About My Blog

My blog is about history, popular culture, politics and current events from a democratic socialist and Irish republican perspective. The two main topics are Northern Ireland on one hand and fighting anti-Semitism, racism and homophobia on the other. The third topic is supporting the Palestinians, and there are several minor topics. The three main topics overlap quite a bit. I have to admit that it’s not going to help me get a graduate degree, especially because it’s almost always written very casually. But there are some high-quality essays, some posts that come close to being high-quality essays, political reviews of Sci-Fi TV episodes (Star Trek and Babylon 5), and a unique kind of political, progressive poetry you won't find anywhere else. (there are also reviews of episodes of Law and Order: Special Victims Unit and reviews of Roseanne)



(The "Table of Contents" offers brief descriptions of all but the most recent posts)


(If you're really cool and link to my blog from your site/blog, let me know) (if you contact me, use the word "blog" in the subject line so I'll know it's not spam)

YOU NEED TO READ THE POST "Trump, Netanyahu, and COVID-19 (Coronavirus)" here. It is a contrast of the two on COVID-19 and might be helpful in attacking Trump. And see the middle third of this about Trump being a for-real fascist.

Monday, August 7, 2023

People of Color and Racism

(This is what you might call a special post- I am for reasons that are both personal and political addressing something that some people who looked at my blog between 2009 and 2017 may have criticized me for)

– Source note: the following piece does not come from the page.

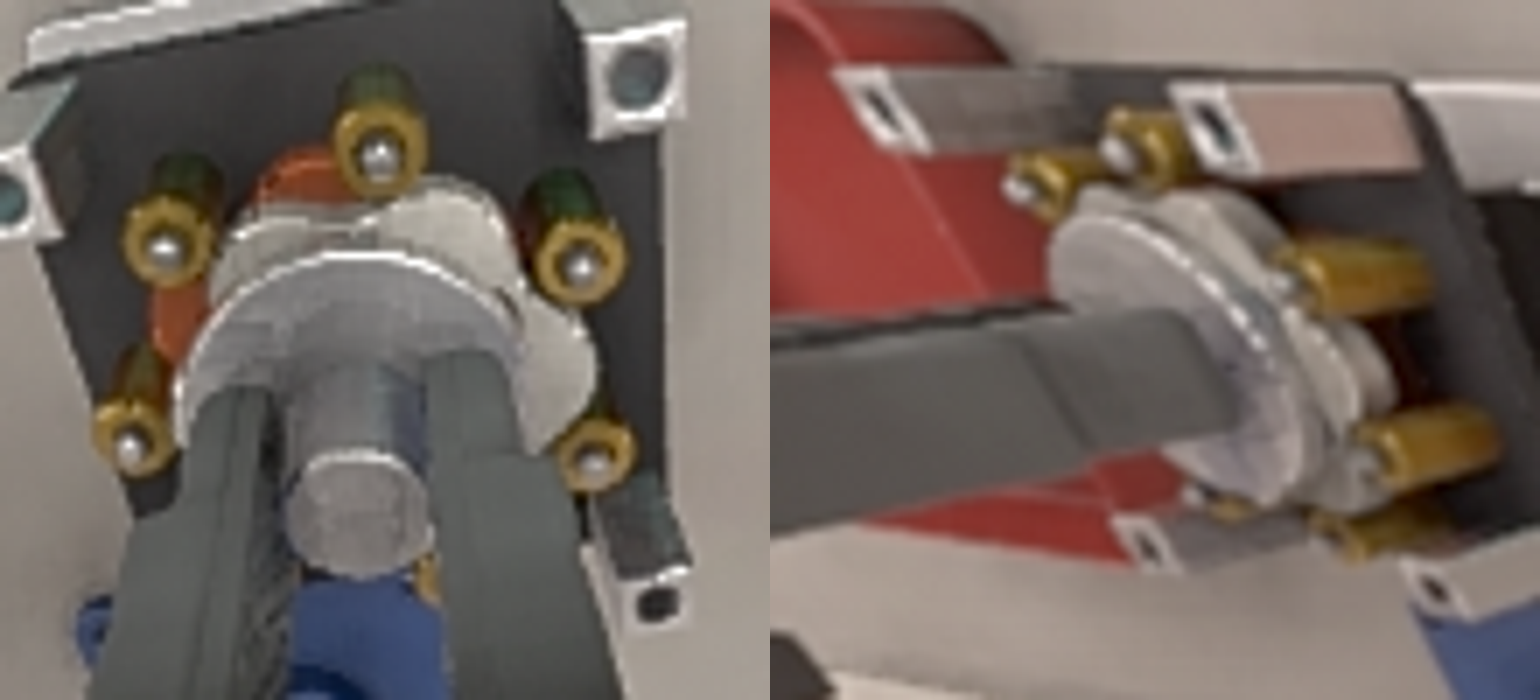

In early 2018 a political friend (who is a widely respected Black veteran of the fight against racism) explained something to me about racism which had not been explained to me very well before that. I had done a post on my blog about the theory/fact that people of color in America can’t be racist. It was originally written and published in 2009 and in 2017 I re-wrote it so it would be more convincing. This essay is largely about how it shouldn’t be held against me, but my position in that 2017 post was that people of color can be racist.

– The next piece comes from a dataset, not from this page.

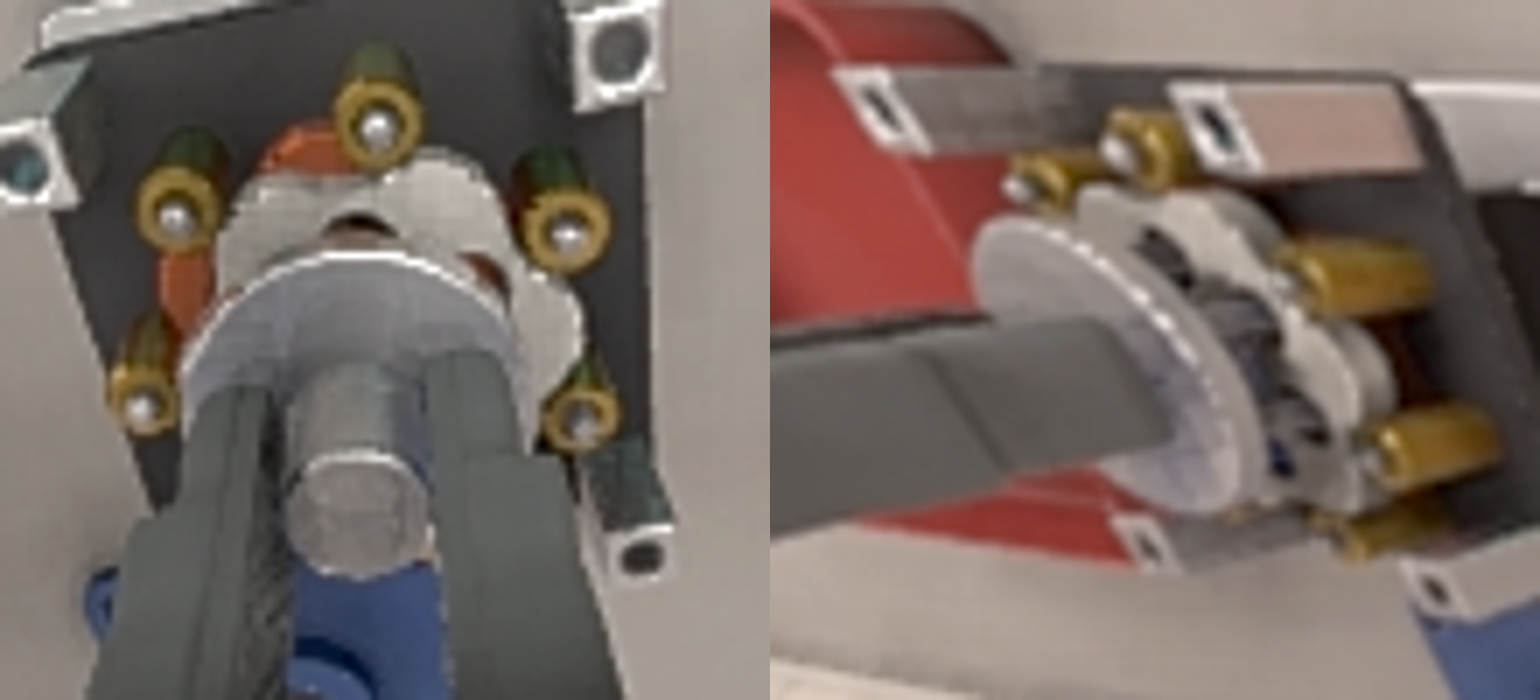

(Not sure exactly where to place this, but in early 2018 I deleted that post)

To a large degree, back then I thought of racism as a set of beliefs and I only sort of thought of it as a system in America. I remember I DID, in the decades before 2018, use the word “structural” a lot but I did not use the word “system” and I think that using the former is less critical than using the latter (I think the latter is a more holistic way of describing it (or comprehensive or something like that)). My friend explained that since there is only one racist system in this society and it’s for the benefit of white people, people of color can’t be racist (I knew of course that there is only one racist system here and it’s for white people, but I didn’t connect the dots the way most white allies do). My very limited 2009 research into this theory/fact had led me to believe that the argument in favor of it was that people of color didn’t have the power to be racist towards whites. In 2018 the explanation that referred to a “system” made a lot more sense to me.

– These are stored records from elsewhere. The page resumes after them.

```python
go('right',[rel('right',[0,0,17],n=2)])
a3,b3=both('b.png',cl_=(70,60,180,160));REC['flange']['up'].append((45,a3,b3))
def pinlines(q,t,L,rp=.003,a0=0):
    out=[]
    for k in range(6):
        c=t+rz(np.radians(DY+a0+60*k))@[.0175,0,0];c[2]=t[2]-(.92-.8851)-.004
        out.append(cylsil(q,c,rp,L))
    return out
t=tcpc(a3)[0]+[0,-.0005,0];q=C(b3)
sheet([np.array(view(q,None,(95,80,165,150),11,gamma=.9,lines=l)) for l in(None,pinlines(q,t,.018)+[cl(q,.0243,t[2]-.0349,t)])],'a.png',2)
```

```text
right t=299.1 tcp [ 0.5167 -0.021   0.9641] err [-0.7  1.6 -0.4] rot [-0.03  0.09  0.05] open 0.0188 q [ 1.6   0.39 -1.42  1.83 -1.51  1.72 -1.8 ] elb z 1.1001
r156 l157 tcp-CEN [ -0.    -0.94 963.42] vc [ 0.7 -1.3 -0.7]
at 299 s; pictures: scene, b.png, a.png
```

The 2017 version of that post focused largely on two arguments. First, that people of color DID have SOME power with which to be racist towards whites (i.e. the use of physical violence). Second, that I referred to both anti-Catholic and  anti-Protestant bigotry in N. Ireland with the word “sectarianism,” and if I did that I was going to communicate in a similar way about racism in this country.

There are three general points I need to stress. First, what I was calling “anti-white racism” is what many people (including the friend I refer to above) call “anti-white bigotry.” Second, I wrote a very long paragraph in that post explaining why I believe that what I now call anti-white bigotry is a very small problem. That paragraph, with a couple of small changes, is available in a post here. It is about half-way down from the top and starts with “Even without that…” Third, since 2018 there have been 1-2 posts that were “labelled” (“tagged”) “anti-white bigotry,” meaning that they are partly or mostly or completely about that topic (in early 2018 I deleted the post where I said people of color could be racist). At this point there are 109 posts labelled “anti-racist” and there are about 41-189 more that could more or less be labelled that way, so I was and am OVERWHELMINGLY more concerned about white supremacy than I am concerned about anti-white bigotry.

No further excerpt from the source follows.